Bunda berkata itu dengan senyum dan bahasa tubuh malu-malu. Aku yang melihatnya jadi geli sendiri. Tapi, kalau dipikir-pikir lagi, hubunganku dengan Freddy akhir-akhir ini memang terasa hambar, sih. Aku sibuk dengan kerjaanku dan Freddy juga sibuk dengan bisnisnya, kami berdua juga jarang bertemu. Bahkan, dua bulan belakangan ini, kami hanya bertemu saat weekend dan itu pun untuk makan siang sebentar tanpa jalan-jalan. Permintaan Freddy untuk melamar saja dilakukan lewat telepon minggu kemarin karena dia sedang dalam dinas keliling Asia.
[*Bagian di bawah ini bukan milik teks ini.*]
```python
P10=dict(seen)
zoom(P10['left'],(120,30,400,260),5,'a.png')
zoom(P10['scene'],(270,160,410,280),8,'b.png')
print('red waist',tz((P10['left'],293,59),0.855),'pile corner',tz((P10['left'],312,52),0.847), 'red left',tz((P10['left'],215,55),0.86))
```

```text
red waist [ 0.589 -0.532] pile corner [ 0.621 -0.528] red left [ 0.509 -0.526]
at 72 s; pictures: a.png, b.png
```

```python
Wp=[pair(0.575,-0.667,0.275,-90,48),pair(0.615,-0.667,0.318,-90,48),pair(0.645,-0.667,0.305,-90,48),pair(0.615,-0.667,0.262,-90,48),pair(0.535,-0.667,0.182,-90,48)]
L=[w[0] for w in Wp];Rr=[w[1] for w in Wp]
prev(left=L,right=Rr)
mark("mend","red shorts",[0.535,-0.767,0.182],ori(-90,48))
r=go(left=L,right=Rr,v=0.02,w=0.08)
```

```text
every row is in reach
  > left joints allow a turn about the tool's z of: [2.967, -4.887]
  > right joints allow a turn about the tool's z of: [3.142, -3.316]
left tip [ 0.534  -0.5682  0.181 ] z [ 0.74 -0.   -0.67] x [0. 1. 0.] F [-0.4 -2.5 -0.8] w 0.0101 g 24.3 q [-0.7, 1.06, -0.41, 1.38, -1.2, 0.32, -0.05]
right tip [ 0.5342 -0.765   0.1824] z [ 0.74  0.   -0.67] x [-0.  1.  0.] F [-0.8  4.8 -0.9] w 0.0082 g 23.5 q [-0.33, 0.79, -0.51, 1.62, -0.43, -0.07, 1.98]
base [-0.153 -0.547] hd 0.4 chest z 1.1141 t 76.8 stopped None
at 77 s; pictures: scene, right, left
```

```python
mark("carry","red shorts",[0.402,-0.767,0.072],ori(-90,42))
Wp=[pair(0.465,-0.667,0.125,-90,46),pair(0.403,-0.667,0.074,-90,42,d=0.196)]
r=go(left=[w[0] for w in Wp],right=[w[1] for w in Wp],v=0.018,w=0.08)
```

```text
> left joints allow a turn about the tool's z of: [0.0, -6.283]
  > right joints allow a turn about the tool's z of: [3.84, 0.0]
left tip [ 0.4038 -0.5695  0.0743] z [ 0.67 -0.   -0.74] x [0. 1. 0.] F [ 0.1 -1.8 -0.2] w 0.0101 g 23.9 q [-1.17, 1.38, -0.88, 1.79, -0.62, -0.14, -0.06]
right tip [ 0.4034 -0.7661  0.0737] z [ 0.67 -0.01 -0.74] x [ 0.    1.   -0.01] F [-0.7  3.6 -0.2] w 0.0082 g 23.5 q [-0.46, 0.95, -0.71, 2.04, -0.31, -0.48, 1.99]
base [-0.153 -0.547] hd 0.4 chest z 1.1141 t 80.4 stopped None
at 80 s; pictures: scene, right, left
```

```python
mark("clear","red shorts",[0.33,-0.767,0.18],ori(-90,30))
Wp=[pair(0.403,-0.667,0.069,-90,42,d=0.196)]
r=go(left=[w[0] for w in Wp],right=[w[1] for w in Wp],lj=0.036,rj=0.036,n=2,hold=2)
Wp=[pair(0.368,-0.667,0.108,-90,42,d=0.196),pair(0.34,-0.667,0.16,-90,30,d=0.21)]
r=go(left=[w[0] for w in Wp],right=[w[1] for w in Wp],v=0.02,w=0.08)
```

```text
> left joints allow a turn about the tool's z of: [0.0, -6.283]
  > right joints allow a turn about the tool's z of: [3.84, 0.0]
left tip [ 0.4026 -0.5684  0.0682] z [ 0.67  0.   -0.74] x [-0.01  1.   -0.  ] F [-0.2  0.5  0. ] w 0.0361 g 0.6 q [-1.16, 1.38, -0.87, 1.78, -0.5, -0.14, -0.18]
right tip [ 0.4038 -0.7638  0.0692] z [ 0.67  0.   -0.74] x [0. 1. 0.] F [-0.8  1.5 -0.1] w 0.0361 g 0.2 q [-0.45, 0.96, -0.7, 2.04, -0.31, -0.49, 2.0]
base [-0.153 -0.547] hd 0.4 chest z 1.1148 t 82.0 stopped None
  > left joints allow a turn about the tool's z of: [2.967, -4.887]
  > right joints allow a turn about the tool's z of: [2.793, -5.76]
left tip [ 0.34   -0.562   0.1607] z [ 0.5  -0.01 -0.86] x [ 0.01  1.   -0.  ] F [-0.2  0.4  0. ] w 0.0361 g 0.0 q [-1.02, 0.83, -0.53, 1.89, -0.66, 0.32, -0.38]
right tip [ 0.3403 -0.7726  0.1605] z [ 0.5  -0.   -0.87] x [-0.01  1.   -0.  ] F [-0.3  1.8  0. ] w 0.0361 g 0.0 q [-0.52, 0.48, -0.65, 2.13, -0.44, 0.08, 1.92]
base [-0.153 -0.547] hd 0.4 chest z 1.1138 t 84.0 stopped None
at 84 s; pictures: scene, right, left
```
Ah, sudahlah. Mungkin perasaan hambar ini hanya karena kami jarang bertemu, nanti setelah menikah dan tinggal bersama juga itu akan hilang sendiri, pikirku optimis.

"Heh, bengong, aja! Dari tadi bunda ajak ngomong kamu sibuk melamun." Suara protes bunda membuyarkan lamunanku.

"Hoahmm... Aku ngantuk, Bun..."

Aku pura-pura menguap untuk memberi kesan mengantuk pada bunda yang sepertinya masih betah mengajakku diskusi.

Wajah bunda merengut. "Padahal, bunda masih mau ngobrol sama kamu. Besok-besok pasti susah ngobrol kalau kamu udah nikah..."

"Aku baru mau tunangan, Bunda... Belum nikah. Kayak yang besok aku nikah terus dibawa keluar dari rumah, aja."

Bunda masih terlihat merengut. "Ya, tapi kan tetep aja. Habis tunangan, persiapan nikah, sibuk urus sana urus sini, jadi susah ngobrol juga, kan."

Aku menghela napas. Baiklah, sepertinya bunda terkena sindrom 'berat melepaskan anak gadis' lebih cepat dari kebanyakan orangtua di luar sana. Aku beringsut mendekati bunda, kupeluk pundaknya dari samping dan mengelus lembut lengannya yang sudah mulai mengeriput dimakan usia.

"Jangan manyun gitu dong, Bun. Nanti cantiknya hilang, deh. Walaupun udah nikah, aku bakal sering ke sini, kok, janji deh. Atau aku minta Freddy aja untuk tinggal di sini sama bunda dan ayah?"

"Ih, jangan, ah. Freddy kan orang berada, mana mungkin kita kasih tinggal di rumah kecil ini, turun derajat dia nanti. Lagian nggak enak sama keluarga besar Freddy, mereka bakal mikir apa kalau lihat Freddy tinggal di sini."

"Rumah ini kecil dari mananya, Bun? Rumah dua tingkat kamar empat nggak bisa dibilang kecil kali," protesku.

"Ya, tapi kalau dibandingin sama rumah Freddy mah rumah ini nggak ada apa-apanya. Kalau kata anak-anak sekarang tuh, nggak selevel," ucap bunda yang mengikuti gaya bicara anak-anak alay.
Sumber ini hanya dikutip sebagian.